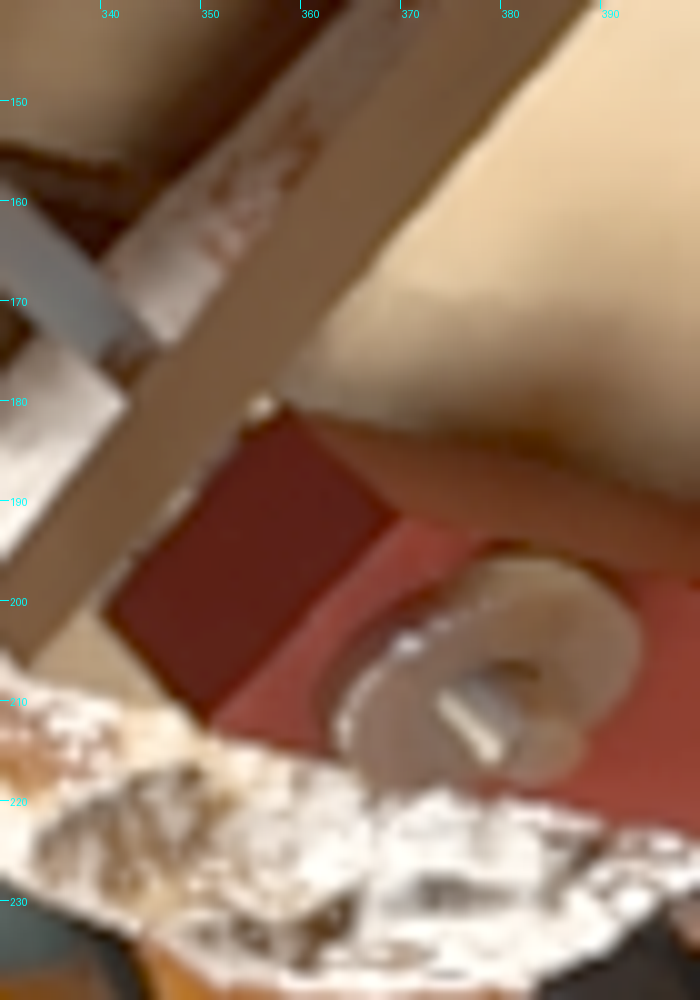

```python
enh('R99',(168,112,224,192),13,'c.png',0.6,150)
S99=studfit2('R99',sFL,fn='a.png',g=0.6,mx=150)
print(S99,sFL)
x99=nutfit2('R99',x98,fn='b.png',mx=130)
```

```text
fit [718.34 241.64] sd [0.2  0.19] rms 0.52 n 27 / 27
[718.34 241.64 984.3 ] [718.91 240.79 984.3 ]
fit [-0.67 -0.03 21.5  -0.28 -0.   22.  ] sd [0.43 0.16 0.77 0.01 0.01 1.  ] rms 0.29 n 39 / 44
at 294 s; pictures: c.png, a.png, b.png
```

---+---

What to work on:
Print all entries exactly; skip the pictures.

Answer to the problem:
```python
enh('R99',(168,112,224,192),13,'c.png',0.6,150)
S99=studfit2('R99',sFL,fn='a.png',g=0.6,mx=150)
print(S99,sFL)
x99=nutfit2('R99',x98,fn='b.png',mx=130)
```

```text
fit [718.34 241.64] sd [0.2  0.19] rms 0.52 n 27 / 27
[718.34 241.64 984.3 ] [718.91 240.79 984.3 ]
fit [-0.67 -0.03 21.5  -0.28 -0.   22.  ] sd [0.43 0.16 0.77 0.01 0.01 1.  ] rms 0.29 n 39 / 44
at 294 s; pictures: c.png, a.png, b.png
```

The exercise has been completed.